Creole Shack: almuerzo criollo en Flic en Flac
Reservar en Creole Shack funciona así: mandas un mensaje por WhatsApp, mejor con dos o tres días de antelación, y la dueña te confirma la mesa en inglés a vuelta de mensaje. Lo que vas a comer no te lo dice: eso lo descubres cuando te sientas. Aquí no hay carta y tampoco web; el menú se lo inventa la cocinera de nuevo cada mañana. Creole Shack es un pequeño restaurante familiar de Flic en Flac que cada día prepara un único menú de tres platos: el tipo de local que en Mauricio se llama table d'hôte.

La mesa del anfitrión con sello oficial
Table d'hôte significa literalmente la mesa del anfitrión y es un concepto más antiguo que los propios restaurantes: en las posadas parisinas se comía en una mesa común lo que la cocina hubiera preparado ese día, y a finales del siglo XVII era la forma más habitual de comer en público en la ciudad. En Mauricio ese formato sigue vivo en los negocios familiares, y la isla se lo toma tan en serio que la oficina de turismo expide una licencia anual específica para estas comidas caseras, con un horario de apertura fijado y la obligación de contar con aparcamiento. Una comida en el patio con sello oficial.

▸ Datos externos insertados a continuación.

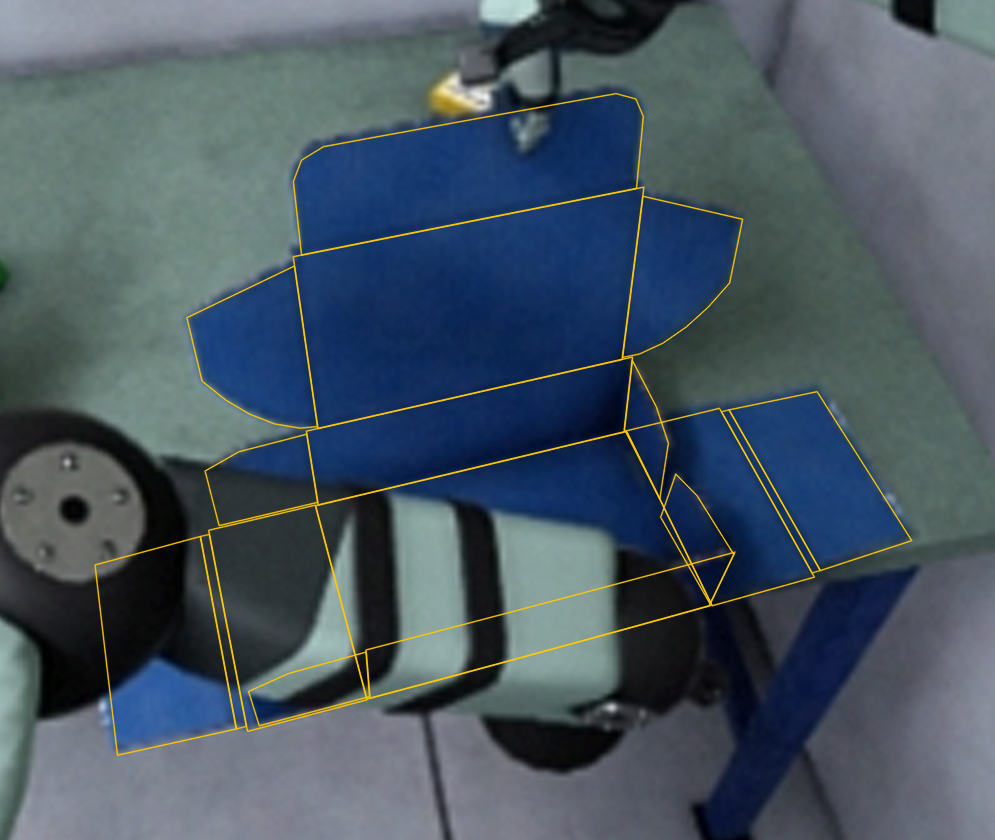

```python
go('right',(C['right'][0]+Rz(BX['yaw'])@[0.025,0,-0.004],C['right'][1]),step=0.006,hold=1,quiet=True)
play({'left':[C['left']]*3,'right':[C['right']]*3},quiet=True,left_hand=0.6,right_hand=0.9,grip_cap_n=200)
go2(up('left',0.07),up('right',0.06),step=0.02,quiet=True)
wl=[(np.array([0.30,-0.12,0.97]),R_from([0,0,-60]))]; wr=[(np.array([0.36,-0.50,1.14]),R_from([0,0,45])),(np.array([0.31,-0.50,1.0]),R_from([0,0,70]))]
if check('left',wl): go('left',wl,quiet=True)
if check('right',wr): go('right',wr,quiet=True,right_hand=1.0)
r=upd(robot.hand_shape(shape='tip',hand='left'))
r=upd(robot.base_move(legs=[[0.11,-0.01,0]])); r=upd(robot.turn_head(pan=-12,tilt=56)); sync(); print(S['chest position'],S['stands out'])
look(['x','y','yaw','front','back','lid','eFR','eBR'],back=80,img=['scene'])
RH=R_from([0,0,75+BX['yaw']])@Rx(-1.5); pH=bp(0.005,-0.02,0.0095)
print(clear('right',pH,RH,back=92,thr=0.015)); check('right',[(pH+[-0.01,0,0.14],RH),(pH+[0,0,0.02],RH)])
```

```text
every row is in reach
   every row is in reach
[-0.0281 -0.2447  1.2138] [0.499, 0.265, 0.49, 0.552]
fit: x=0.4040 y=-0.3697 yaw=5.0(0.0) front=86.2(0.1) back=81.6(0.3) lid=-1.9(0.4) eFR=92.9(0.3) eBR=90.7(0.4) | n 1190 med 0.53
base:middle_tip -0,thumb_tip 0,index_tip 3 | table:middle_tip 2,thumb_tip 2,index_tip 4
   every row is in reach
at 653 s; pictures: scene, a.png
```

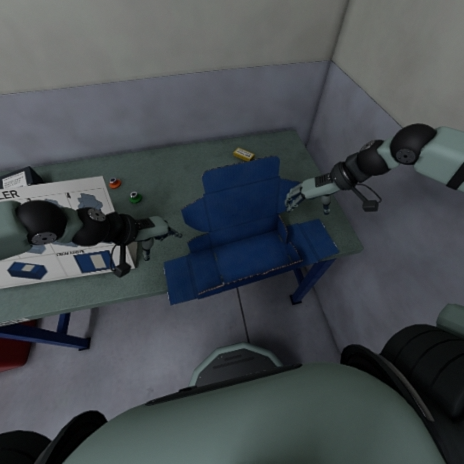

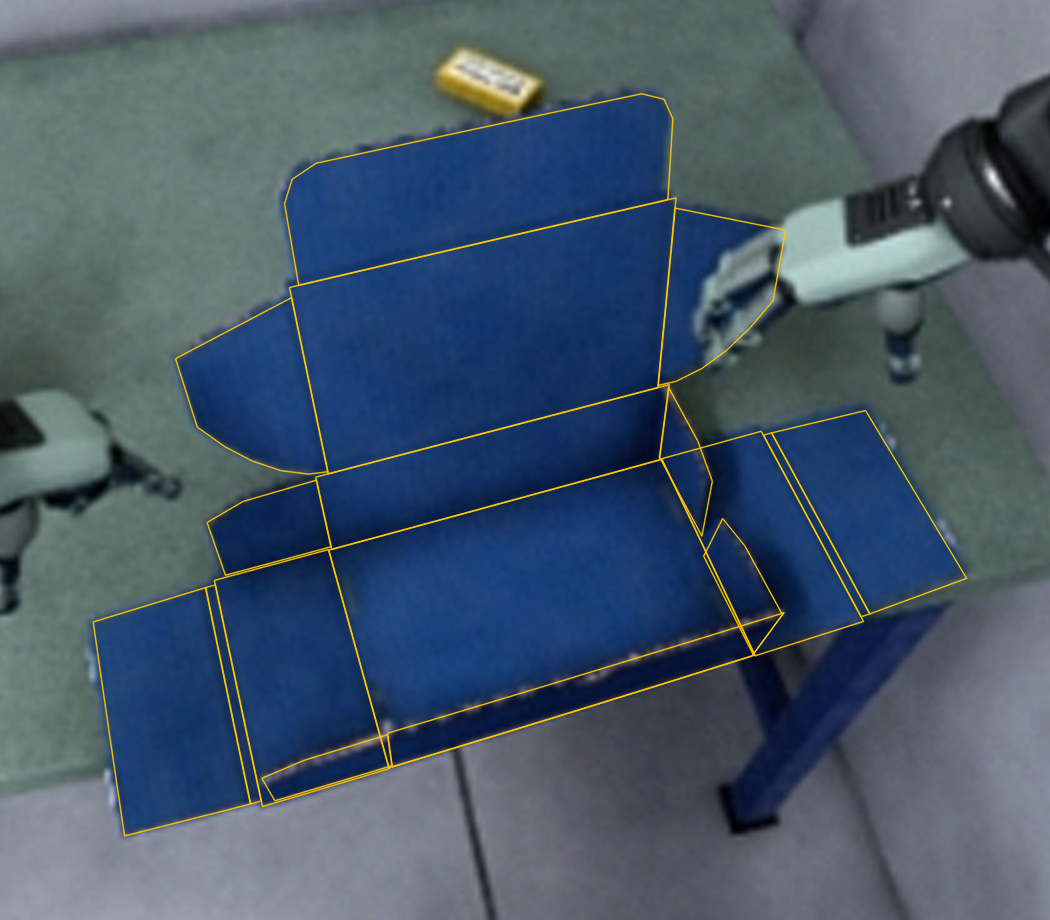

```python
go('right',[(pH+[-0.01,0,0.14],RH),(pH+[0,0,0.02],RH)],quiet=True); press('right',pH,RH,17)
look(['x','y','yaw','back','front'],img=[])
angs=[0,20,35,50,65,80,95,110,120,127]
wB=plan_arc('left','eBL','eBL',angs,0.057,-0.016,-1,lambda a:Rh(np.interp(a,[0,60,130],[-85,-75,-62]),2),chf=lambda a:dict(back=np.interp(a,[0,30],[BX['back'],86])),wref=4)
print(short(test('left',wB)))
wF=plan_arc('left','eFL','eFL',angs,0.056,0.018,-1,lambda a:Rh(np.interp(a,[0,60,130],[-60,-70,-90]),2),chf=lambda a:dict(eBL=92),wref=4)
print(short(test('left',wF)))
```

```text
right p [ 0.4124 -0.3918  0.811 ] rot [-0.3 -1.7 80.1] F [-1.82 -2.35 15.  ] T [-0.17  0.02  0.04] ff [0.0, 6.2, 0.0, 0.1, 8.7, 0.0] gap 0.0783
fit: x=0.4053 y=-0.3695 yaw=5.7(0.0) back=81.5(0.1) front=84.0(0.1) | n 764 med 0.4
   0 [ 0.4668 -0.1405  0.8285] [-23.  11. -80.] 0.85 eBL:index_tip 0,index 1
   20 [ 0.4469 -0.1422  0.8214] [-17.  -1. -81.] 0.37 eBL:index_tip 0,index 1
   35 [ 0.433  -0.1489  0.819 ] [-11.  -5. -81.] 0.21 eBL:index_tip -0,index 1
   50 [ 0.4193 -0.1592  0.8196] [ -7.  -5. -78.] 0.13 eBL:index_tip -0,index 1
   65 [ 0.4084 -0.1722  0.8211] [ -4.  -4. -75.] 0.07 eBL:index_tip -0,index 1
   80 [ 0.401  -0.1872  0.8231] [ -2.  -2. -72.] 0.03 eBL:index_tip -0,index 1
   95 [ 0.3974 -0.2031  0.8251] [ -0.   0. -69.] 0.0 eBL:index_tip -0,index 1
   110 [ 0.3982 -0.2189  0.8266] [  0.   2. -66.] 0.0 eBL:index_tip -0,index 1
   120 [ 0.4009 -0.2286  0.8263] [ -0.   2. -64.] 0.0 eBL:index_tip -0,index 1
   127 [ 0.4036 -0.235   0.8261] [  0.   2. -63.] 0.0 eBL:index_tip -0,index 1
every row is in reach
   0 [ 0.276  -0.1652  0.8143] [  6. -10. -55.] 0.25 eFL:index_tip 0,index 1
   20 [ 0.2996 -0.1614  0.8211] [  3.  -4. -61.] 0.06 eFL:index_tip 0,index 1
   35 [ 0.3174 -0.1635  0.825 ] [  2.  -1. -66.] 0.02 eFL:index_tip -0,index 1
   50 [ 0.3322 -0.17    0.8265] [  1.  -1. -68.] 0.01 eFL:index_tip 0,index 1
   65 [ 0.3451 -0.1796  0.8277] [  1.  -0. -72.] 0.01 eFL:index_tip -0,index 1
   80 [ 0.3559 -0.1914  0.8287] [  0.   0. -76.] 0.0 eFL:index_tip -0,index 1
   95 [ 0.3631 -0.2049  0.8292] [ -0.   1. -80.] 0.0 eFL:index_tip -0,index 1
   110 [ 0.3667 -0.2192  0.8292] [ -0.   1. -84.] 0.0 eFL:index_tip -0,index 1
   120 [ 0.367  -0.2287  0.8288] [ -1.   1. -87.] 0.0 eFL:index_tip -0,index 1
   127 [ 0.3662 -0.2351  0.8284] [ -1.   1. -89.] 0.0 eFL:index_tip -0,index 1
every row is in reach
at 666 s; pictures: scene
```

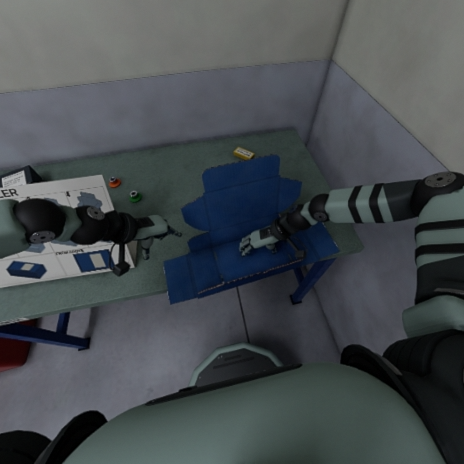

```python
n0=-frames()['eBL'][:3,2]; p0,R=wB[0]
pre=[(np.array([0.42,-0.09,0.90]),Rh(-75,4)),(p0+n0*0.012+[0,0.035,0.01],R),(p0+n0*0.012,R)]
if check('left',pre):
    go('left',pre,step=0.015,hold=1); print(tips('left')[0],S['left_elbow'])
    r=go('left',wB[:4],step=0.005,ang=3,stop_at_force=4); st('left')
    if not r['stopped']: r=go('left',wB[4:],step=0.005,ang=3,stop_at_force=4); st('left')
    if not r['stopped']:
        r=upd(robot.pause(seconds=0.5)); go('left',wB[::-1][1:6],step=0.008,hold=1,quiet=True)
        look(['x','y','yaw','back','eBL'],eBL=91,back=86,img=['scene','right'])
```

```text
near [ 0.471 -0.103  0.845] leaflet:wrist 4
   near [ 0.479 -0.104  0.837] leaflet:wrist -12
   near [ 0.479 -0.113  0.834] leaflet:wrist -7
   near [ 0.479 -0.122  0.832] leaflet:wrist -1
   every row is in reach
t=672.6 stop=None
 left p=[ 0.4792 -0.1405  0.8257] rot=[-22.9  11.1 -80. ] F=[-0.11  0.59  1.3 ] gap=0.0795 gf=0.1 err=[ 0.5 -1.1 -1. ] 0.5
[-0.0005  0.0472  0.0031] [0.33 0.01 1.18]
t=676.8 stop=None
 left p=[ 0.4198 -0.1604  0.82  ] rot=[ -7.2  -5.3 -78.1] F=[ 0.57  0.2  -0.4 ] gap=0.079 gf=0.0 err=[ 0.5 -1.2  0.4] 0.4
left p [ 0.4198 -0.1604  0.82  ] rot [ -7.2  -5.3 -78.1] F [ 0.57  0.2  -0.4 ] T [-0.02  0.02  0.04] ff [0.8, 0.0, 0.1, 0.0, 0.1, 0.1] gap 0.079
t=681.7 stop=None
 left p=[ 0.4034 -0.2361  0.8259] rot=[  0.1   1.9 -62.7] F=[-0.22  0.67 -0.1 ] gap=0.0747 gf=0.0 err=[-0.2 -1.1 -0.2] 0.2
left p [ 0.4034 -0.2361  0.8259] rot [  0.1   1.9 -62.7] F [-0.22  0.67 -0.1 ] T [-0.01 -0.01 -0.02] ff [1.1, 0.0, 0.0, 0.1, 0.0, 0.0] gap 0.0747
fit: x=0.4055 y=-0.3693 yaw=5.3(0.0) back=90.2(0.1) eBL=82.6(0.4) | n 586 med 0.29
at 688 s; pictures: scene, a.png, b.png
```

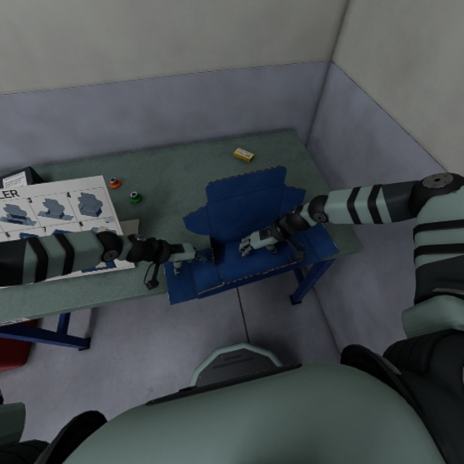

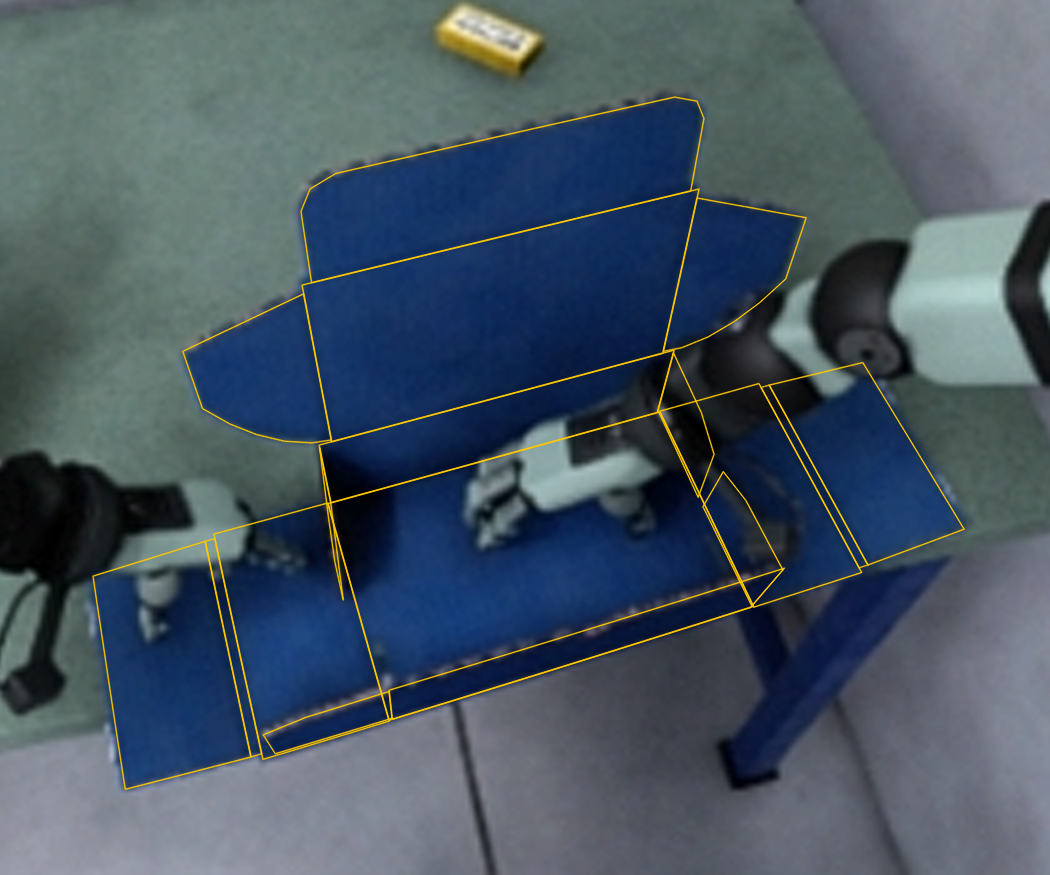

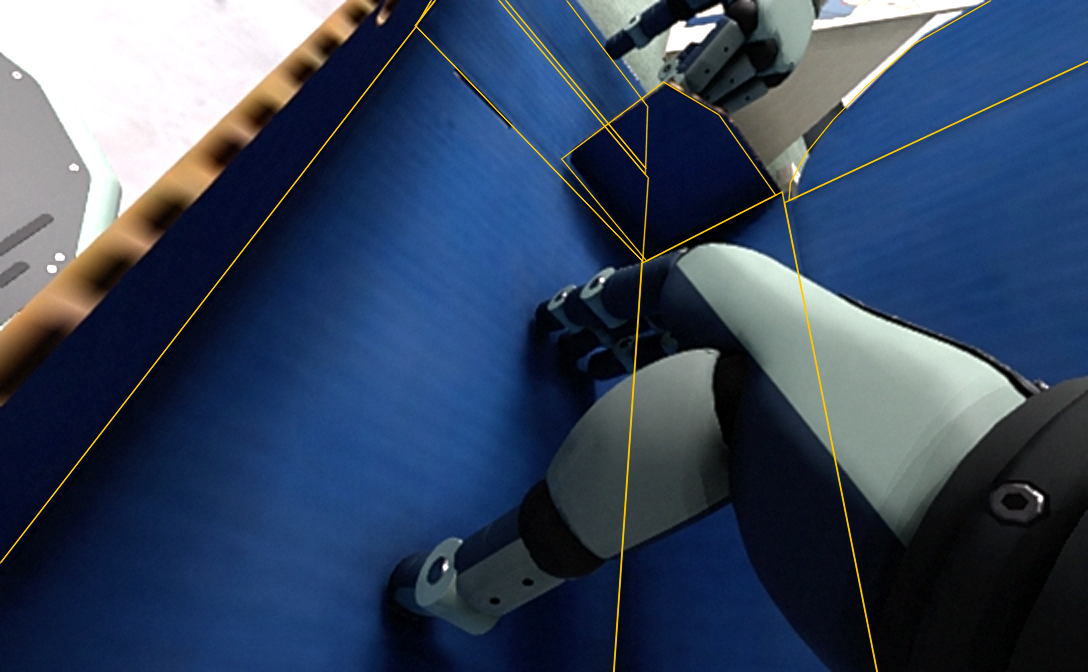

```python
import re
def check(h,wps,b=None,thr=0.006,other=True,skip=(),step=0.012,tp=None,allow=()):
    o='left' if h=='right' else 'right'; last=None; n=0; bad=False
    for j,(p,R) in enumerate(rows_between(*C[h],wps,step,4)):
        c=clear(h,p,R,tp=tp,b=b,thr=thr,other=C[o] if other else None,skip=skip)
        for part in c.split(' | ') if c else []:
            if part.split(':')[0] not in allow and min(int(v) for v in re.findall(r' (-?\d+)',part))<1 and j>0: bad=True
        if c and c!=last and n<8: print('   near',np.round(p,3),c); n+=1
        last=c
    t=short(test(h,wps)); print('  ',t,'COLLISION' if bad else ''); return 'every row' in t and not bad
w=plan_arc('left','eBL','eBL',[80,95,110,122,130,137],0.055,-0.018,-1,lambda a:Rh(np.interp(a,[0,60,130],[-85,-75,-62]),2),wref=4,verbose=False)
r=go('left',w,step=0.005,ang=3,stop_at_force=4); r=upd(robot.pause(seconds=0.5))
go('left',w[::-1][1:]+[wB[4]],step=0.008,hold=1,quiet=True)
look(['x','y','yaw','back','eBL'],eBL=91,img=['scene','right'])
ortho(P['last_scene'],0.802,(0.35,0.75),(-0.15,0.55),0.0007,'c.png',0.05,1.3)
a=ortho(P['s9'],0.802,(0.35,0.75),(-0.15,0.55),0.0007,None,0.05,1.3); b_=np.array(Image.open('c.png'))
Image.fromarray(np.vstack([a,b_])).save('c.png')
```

El WhatsApp también forma parte del formato: los pequeños negocios mauricianos se comunican así con toda normalidad, y para el comensal la consecuencia es solo una: quien no escribe con antelación, no come.

Pollo o gambas
En Flic en Flac hay al menos dos locales de este tipo y cada uno pone la mesa a su manera: Canne à Sucre monta un gran banquete familiar con una larga hilera de guarniciones, mientras que Creole Shack mantiene el esquema clásico de la comida del domingo: sopa, plato principal y algo dulce para terminar. La única decisión que el comensal toma aquí en toda la comida es elegir entre pollo y gambas. Del resto ya se ha encargado la cocina.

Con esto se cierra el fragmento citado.